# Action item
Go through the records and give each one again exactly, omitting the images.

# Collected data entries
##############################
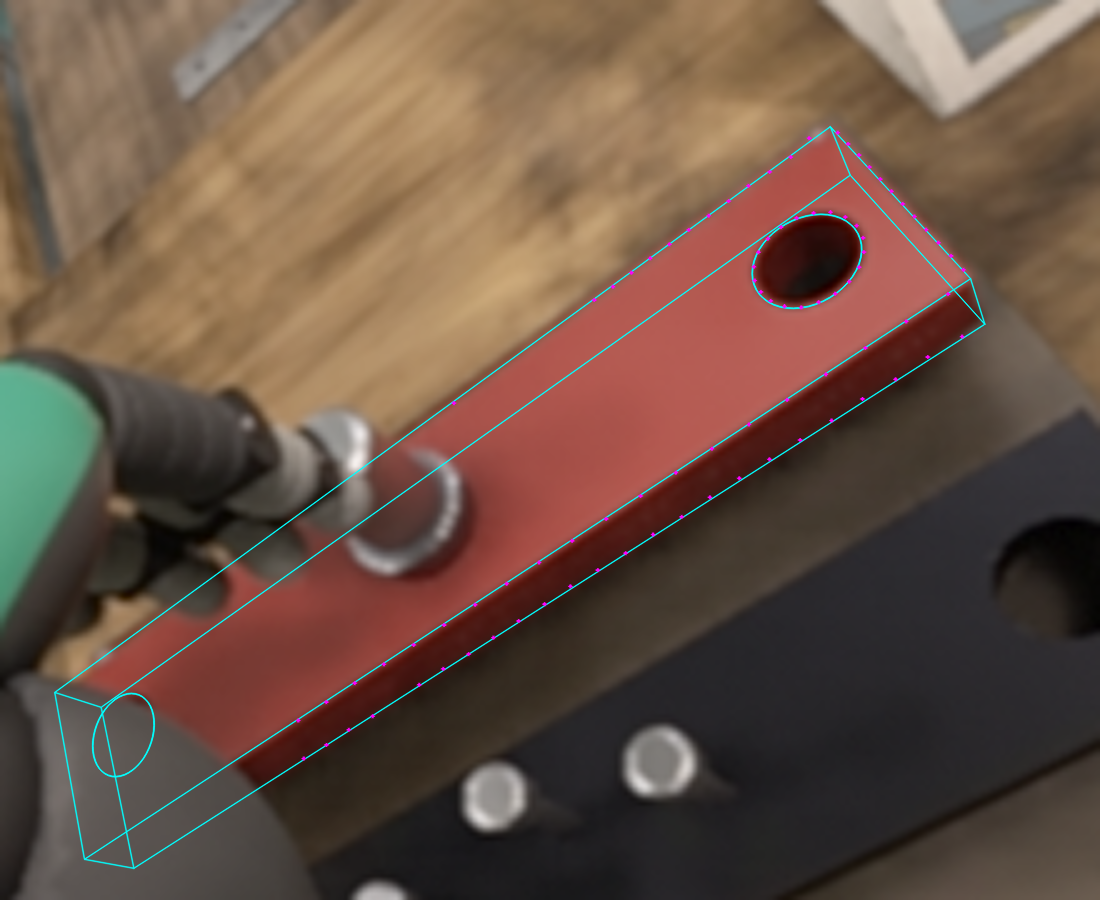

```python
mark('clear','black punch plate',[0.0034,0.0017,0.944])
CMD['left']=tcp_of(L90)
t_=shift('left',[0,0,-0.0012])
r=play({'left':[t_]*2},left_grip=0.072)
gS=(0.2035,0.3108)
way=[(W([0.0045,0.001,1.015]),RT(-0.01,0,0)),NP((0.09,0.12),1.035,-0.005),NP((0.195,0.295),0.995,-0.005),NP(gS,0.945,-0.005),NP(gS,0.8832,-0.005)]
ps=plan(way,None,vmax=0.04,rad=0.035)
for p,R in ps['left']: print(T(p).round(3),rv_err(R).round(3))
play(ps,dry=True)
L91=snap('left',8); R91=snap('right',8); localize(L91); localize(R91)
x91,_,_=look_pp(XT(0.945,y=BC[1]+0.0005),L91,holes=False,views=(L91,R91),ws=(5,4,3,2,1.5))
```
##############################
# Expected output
```python
mark('clear','black punch plate',[0.0034,0.0017,0.944])
CMD['left']=tcp_of(L90)
t_=shift('left',[0,0,-0.0012])
r=play({'left':[t_]*2},left_grip=0.072)
gS=(0.2035,0.3108)
way=[(W([0.0045,0.001,1.015]),RT(-0.01,0,0)),NP((0.09,0.12),1.035,-0.005),NP((0.195,0.295),0.995,-0.005),NP(gS,0.945,-0.005),NP(gS,0.8832,-0.005)]
ps=plan(way,None,vmax=0.04,rad=0.035)
for p,R in ps['left']: print(T(p).round(3),rv_err(R).round(3))
play(ps,dry=True)
L91=snap('left',8); R91=snap('right',8); localize(L91); localize(R91)
x91,_,_=look_pp(XT(0.945,y=BC[1]+0.0005),L91,holes=False,views=(L91,R91),ws=(5,4,3,2,1.5))
```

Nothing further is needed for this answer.